I am struck by the ham analogy during a recent interview with Redmayne. Exactly 10 years since he was plucked from Cambridge University to play Viola opposite Mark Rylance's Olivia in a 400th-anniversary production of Twelfth Night, he has just learned that his current performance as Richard II at the Donmar Warehouse has been crowned Best Shakespearean Performance at the Critics' Circle Awards – no mean feat, given that the season has also seen heavyweight Shakespeare contributions from the likes of Spacey, Tennant, Sheen and Fiennes.

In the intervening decade between Viola and Richard, Redmayne has worked fastidiously and uncompromisingly. Allergic to anything resembling complacency, he rarely takes a day off. Now he is talking to me over a cup of tea before heading back to the theatre for that night's performance, and he is radiant with excitement at the Critics' Circle news.

"It's just the loveliest, loveliest thing that could have happened," he admits. But where most actors would take such a prize as cue to relax and enjoy the last weeks of the run, Redmayne shakes his head. He's going back to work.

"Because you never get it right," he insists. "You never get it close to getting it right, you never get one line exactly how your notion of it should be. That's what's so exciting about theatre. Most actors hate watching their own films because all you can see is the glaring mistakes, your own tricks and ticks. But people often ask, how can you do the same play night after night for months on end and not get bored? And that's the reason. In theatre you always have the chance to try and fix what you did the night before."

It seems remarkable that the London-born Redmayne, who has just turned 30 and is having, by any definition, a golden moment, should remain so self-critical. As well as giving his Richard every night, making lines like "I live by bread like you, feel want/ Taste grief, need friends" seem revelatory, he is also gracing Sunday night television screens as Stephen Wraysford in a landmark BBC1 adaptation of Sebastian Faulks's Birdsong, and charming cinema audiences in My Week With Marilyn. As soon as Richard II closes, the former Eton and Cambridge choral scholar is off to play (and sing) Marius in Tom Hooper's big-screen musical adaptation of Les Misérables, with Russell Crowe, Hugh Jackman, Helena Bonham Carter and Anne Hathaway. And with major theatre awards from the Olivier to the Tony already to his name, he is now up for a Bafta – this year's Rising Star Award, which is voted for by the public – and looking, increasingly, like the one to beat.

But this is also the young man who was so unconvinced he would make it as an actor that he seriously considered other career options after graduating, including art history and banking (his father and one of his three brothers are in finance; nobody else in his family is in the arts).

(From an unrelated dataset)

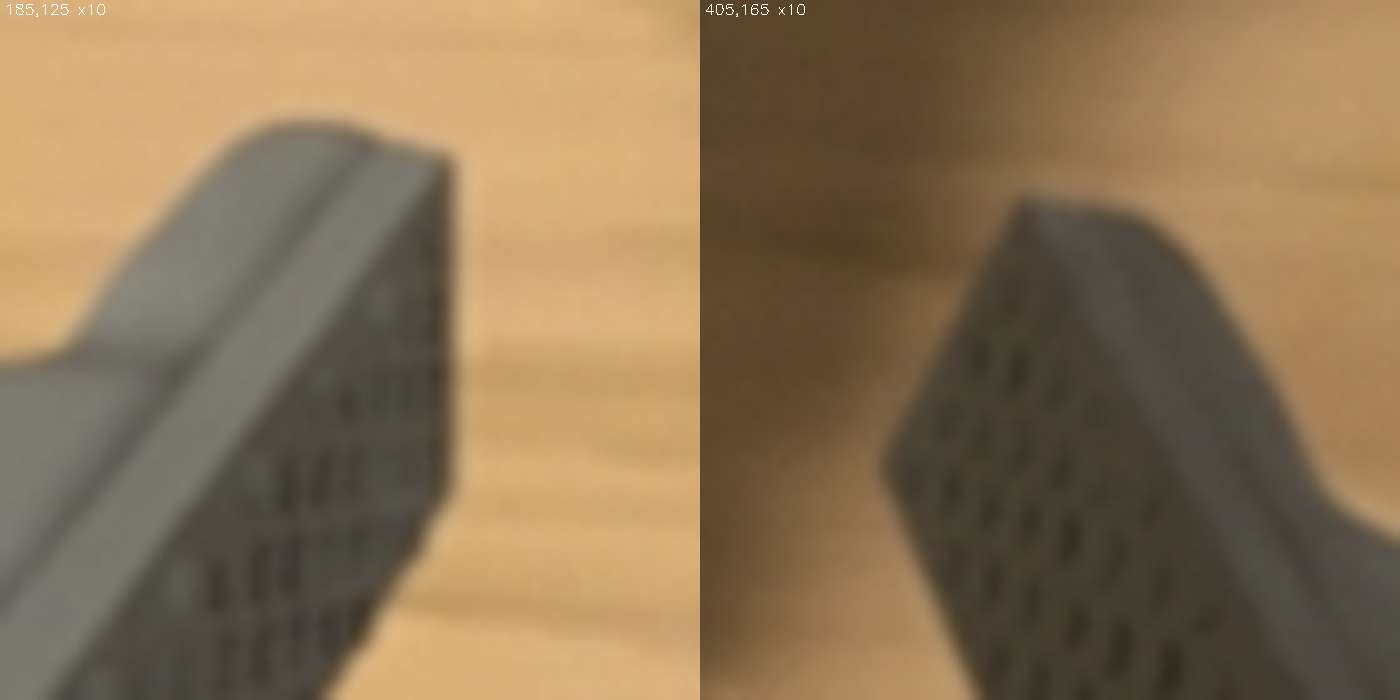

"I didn't go to drama school, so there was no official transformation stage, no moment where I got a certificate, even a bit of paper, saying 'right, you're allowed to do this now,'" he points out.

"After university, I gave myself a year. I was working in a pub and doing excruciating auditions and wondering if my new agent who'd taken this huge punt on me would sack me, and I remember getting a part in an episode of Doctors and it was probably the most exciting thing that had ever happened in my life. Then I went to Liverpool to do a play called Master Harold... and the Boys and I was living in a hostel on my own for three months and it was the most wonderful experience. I started to think, secretly, 'well, maybe I can do this'. But I came back to London and nobody took any notice and I went back to work at the pub. I always felt a bit fraudulent, like I was waiting to be exposed." Munching a biscuit, he contemplates this. "In a way, I still do. I still feel this incredible sense of gratitude that anybody actually lets me do this professionally."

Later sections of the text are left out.